You’d think I was preparing for war.
But I was, and still am under someone’s shadow. A person I could not see, nor will be able to see. It is a shroud that I cannot grasp, and the more I struggle to get out, the bigger it becomes, as if the person standing in my light has suddenly had the urge to become obscenely obese just to keep me in the darkness.
…
What have I become?
Certainly a better person, but one that is unsatisfied. All my life I’ve been searching for perfection, attaining it almost. And for one fleeting second, I thought I’d finally be free of the shroud. But something blocked my way years ago. It was the happiest year of my life, who would’ve thought it would be the start of the worst?

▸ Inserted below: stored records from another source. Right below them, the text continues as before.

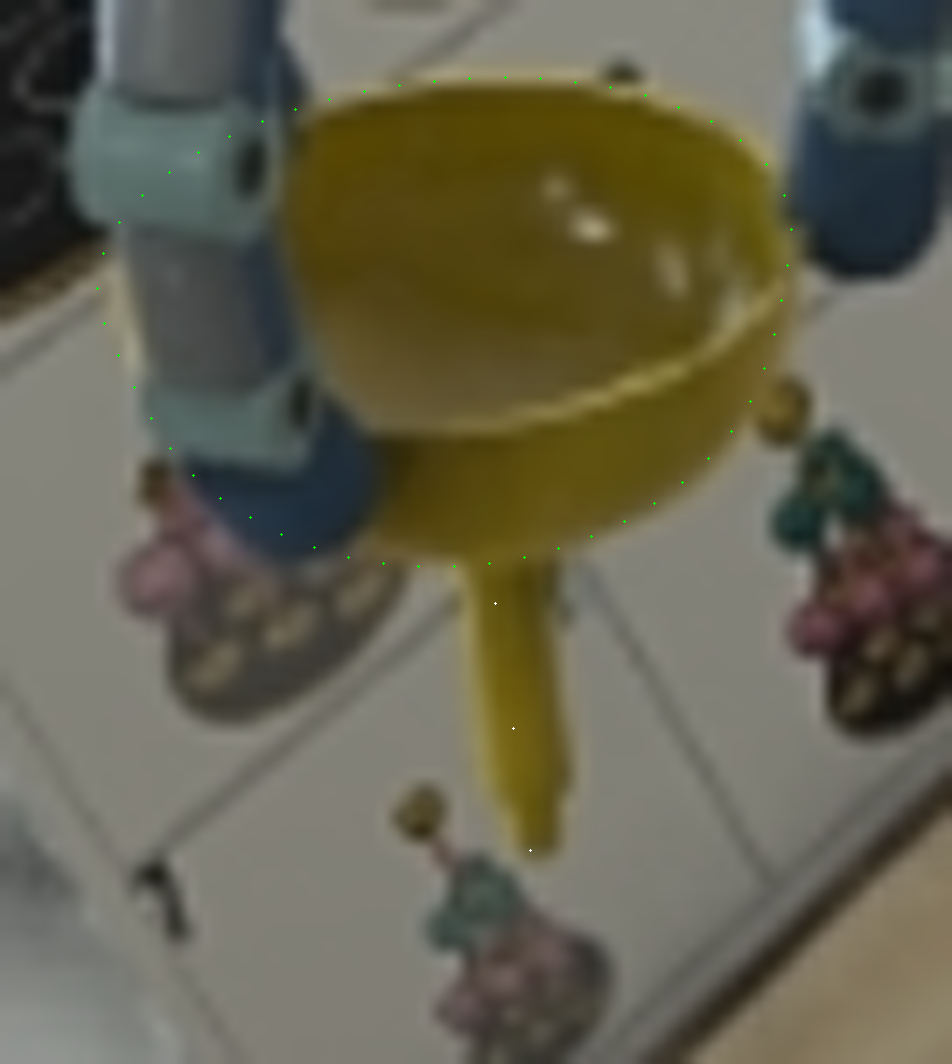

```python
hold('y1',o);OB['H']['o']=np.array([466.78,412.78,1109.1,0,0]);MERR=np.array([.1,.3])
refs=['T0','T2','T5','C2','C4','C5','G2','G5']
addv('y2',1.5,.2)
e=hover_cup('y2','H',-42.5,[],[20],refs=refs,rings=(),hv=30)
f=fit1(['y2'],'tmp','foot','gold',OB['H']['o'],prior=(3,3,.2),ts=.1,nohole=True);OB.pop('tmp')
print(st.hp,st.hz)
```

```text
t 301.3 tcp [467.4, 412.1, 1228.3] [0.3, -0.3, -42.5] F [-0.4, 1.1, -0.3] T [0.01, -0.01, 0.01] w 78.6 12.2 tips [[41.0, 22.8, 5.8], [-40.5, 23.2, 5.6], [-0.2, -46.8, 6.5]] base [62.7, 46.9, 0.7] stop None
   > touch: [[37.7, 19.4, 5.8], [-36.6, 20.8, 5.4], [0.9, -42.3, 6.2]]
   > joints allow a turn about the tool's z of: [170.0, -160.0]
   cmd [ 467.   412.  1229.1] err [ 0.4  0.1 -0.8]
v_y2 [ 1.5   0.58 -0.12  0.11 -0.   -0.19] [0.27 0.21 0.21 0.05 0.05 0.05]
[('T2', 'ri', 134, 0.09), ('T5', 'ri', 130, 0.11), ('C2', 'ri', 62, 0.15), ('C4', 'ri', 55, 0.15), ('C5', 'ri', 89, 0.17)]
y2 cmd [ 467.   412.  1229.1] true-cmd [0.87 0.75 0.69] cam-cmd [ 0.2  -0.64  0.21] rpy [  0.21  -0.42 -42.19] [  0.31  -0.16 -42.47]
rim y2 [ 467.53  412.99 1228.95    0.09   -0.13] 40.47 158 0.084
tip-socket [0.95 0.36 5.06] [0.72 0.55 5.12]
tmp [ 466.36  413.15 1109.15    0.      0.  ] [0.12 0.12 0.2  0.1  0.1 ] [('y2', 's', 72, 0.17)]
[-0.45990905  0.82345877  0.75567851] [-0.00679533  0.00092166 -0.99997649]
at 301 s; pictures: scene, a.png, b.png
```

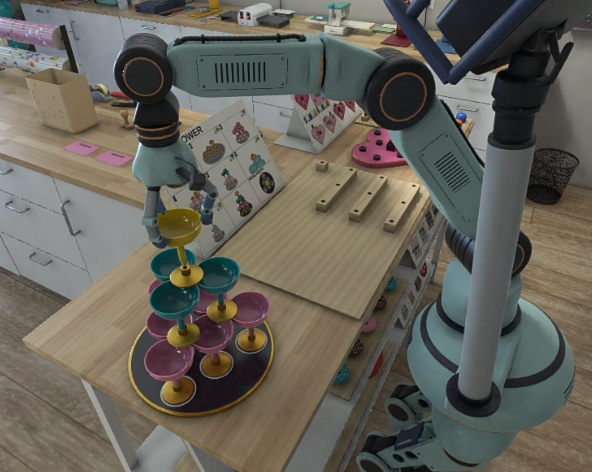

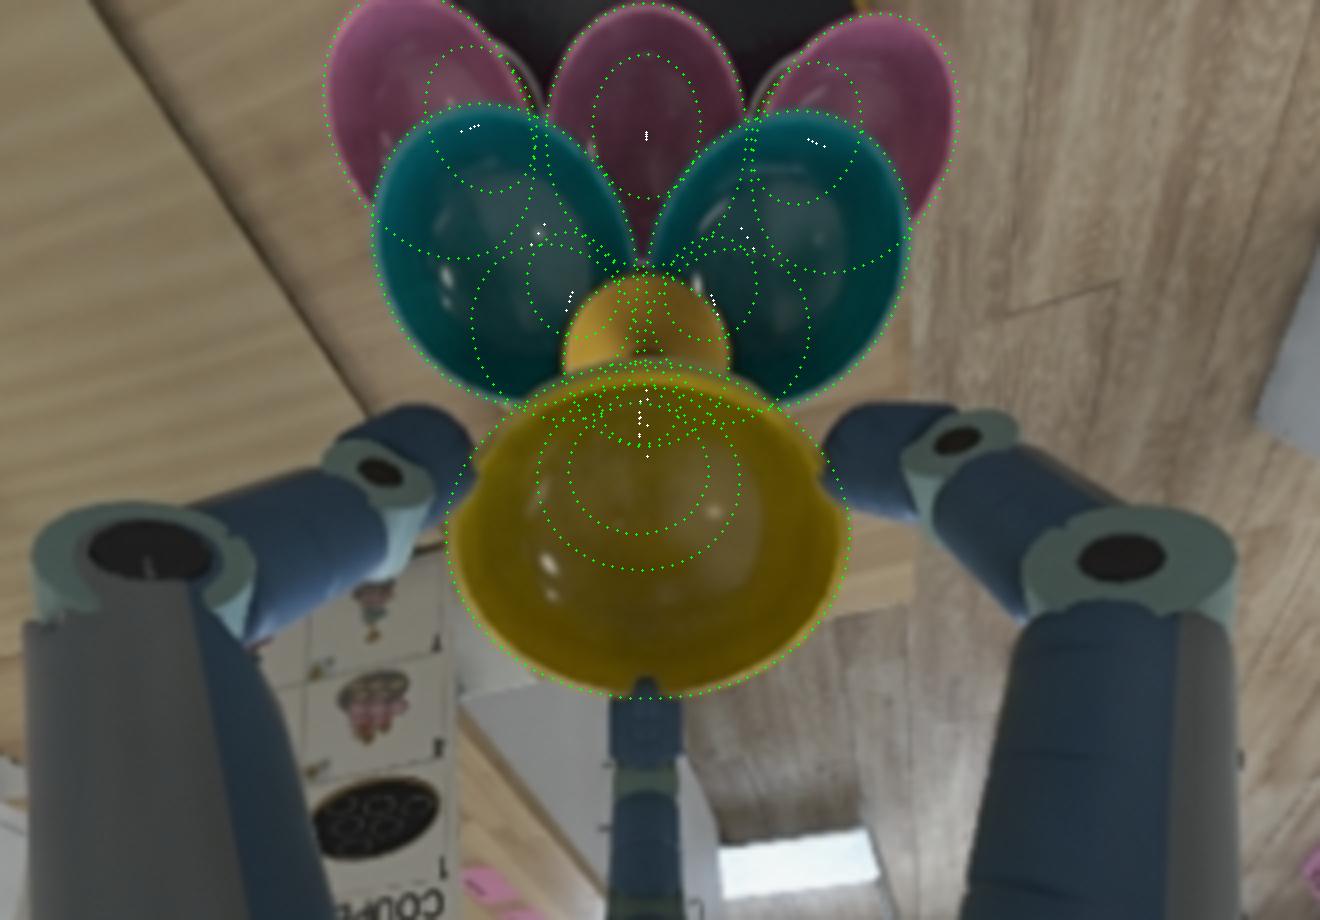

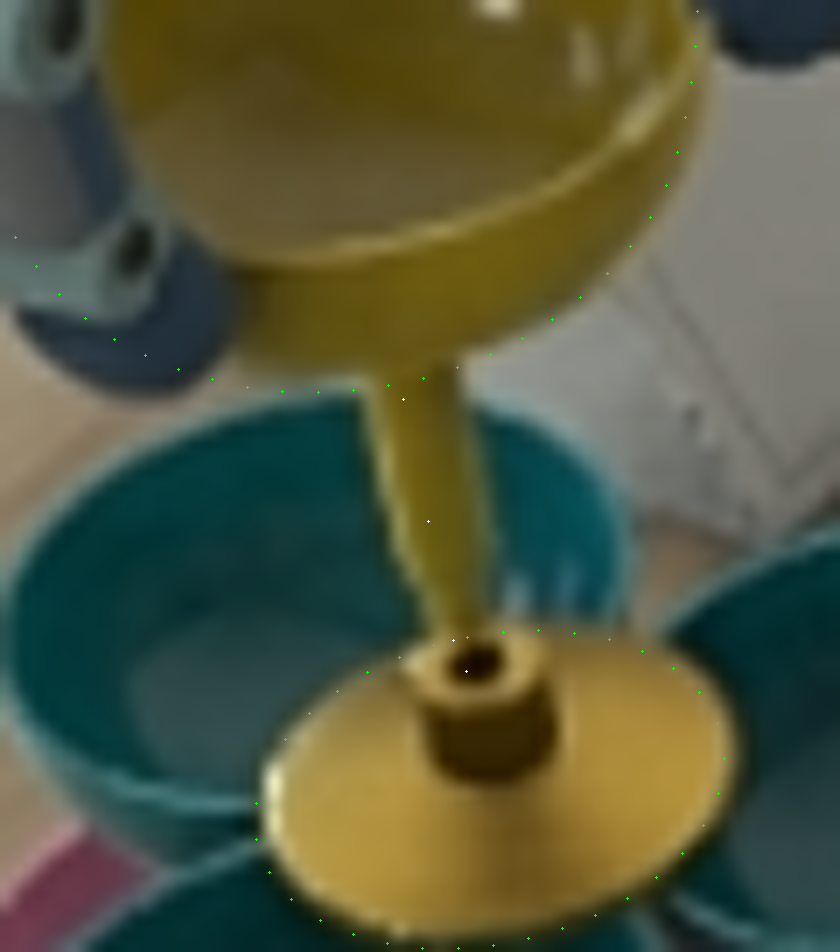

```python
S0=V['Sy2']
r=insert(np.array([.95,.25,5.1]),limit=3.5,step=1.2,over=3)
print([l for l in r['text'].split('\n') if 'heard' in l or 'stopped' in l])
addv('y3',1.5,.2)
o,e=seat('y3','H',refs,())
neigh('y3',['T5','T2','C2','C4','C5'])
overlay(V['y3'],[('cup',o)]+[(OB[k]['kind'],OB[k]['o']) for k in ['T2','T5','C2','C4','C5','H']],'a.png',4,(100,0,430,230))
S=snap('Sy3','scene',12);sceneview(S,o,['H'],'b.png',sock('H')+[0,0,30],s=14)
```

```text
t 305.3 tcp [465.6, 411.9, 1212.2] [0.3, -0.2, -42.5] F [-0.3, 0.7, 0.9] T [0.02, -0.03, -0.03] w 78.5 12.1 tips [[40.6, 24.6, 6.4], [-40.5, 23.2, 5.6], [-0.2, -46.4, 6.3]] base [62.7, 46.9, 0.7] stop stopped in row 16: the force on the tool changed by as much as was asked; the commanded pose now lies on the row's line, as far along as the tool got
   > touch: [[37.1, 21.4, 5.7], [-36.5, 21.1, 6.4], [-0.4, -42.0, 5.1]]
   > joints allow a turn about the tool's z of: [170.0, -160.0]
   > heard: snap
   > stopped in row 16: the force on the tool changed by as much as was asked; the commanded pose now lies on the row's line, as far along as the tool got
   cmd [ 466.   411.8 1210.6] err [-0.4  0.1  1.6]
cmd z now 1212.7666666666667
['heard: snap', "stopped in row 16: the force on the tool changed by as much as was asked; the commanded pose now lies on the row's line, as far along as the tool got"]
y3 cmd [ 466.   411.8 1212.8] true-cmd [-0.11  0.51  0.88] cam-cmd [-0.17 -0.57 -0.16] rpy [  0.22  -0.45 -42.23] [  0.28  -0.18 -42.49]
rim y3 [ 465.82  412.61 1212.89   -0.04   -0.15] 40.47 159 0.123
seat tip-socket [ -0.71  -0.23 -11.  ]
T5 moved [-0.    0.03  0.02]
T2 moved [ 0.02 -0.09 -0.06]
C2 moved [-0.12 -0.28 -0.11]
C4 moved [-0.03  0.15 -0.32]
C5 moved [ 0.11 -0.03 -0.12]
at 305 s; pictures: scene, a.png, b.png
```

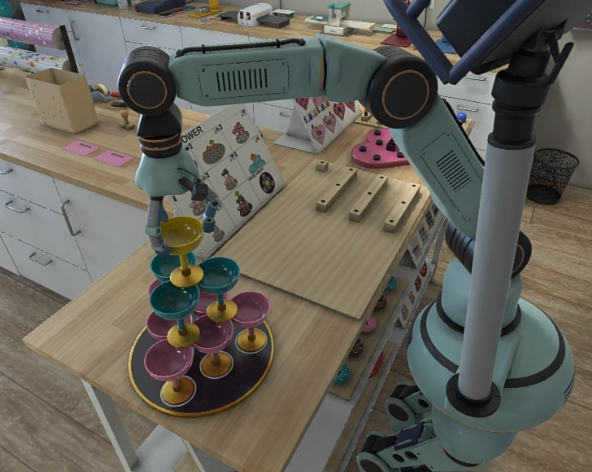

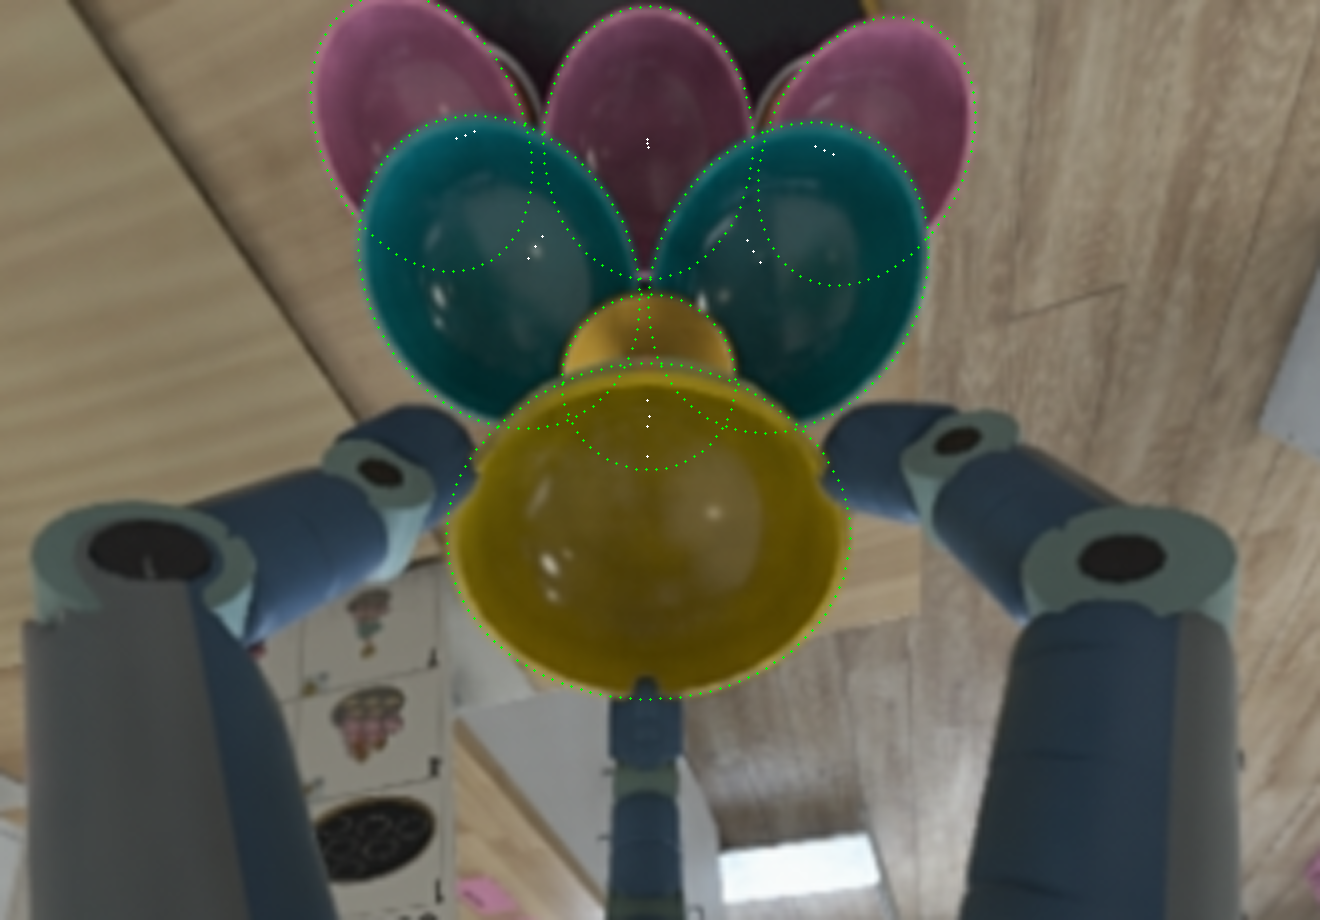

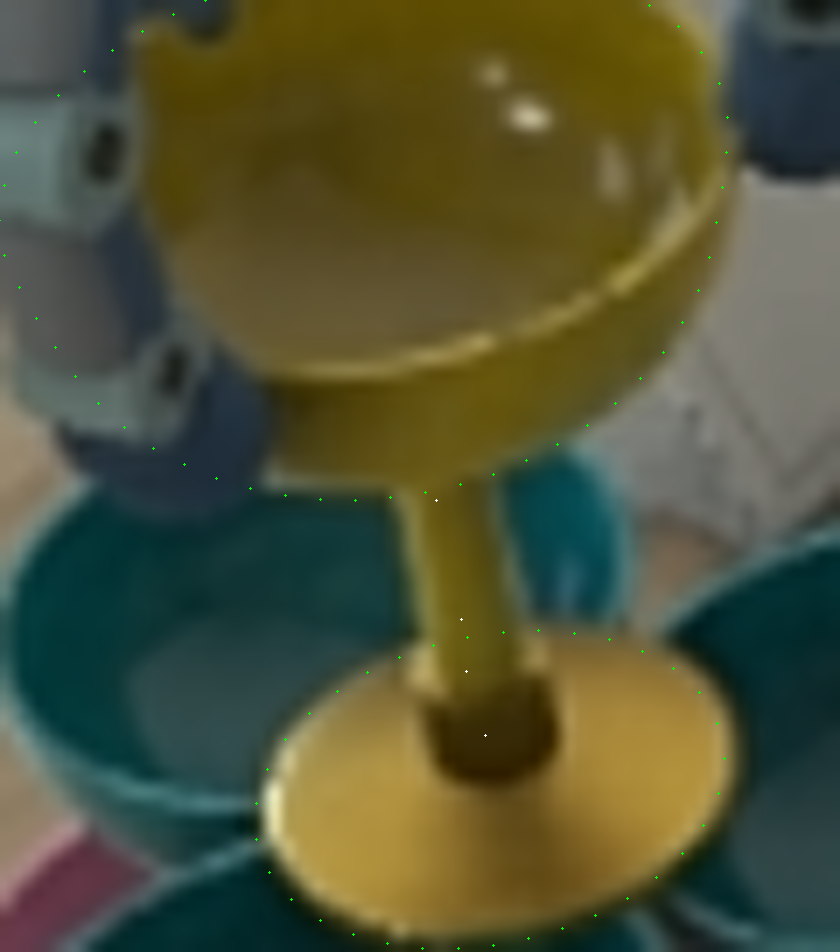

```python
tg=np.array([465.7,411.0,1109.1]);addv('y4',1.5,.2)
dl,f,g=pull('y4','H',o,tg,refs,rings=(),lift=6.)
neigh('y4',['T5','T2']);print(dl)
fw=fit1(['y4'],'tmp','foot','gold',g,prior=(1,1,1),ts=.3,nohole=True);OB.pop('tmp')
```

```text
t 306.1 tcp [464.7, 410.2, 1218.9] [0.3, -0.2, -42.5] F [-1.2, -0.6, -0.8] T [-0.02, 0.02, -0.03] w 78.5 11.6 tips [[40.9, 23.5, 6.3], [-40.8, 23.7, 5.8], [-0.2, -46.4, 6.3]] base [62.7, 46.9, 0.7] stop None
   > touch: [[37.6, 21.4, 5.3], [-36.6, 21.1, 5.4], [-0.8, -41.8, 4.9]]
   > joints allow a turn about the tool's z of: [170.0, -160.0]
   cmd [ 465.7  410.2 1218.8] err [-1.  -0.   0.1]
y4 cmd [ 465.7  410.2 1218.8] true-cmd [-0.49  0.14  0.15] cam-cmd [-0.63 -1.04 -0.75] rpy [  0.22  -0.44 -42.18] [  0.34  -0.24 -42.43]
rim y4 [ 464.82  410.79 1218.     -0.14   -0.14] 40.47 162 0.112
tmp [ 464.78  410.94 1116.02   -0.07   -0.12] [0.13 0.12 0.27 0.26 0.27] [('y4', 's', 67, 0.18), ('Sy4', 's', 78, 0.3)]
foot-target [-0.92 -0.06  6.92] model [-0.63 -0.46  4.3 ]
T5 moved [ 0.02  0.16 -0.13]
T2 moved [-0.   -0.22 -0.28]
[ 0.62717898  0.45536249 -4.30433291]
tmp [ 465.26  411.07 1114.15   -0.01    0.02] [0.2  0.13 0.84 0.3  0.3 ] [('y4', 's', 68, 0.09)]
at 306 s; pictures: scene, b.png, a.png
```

I don’t regret the decision I made that day, although the path I chose saddens me much, I still became a better person after taking it. We sometimes have to choose the harder path to attain greater changes, the easier one isn’t always the best, and I’ve come to accept that.
It just pains me that I didn’t try hard enough, that I let that harder path get the best of me, that I let the thorns block my way instead of cutting them, that I let the mud hinder me when I could’ve jumped over it, all because I didn’t bother to.
But maybe it’s not too late, maybe the shroud will have an end, maybe that obese person stupidly standing in my light would finally get a well deserved heart attack and give me my light back. i just hope I’ll have the courage to try and reach it.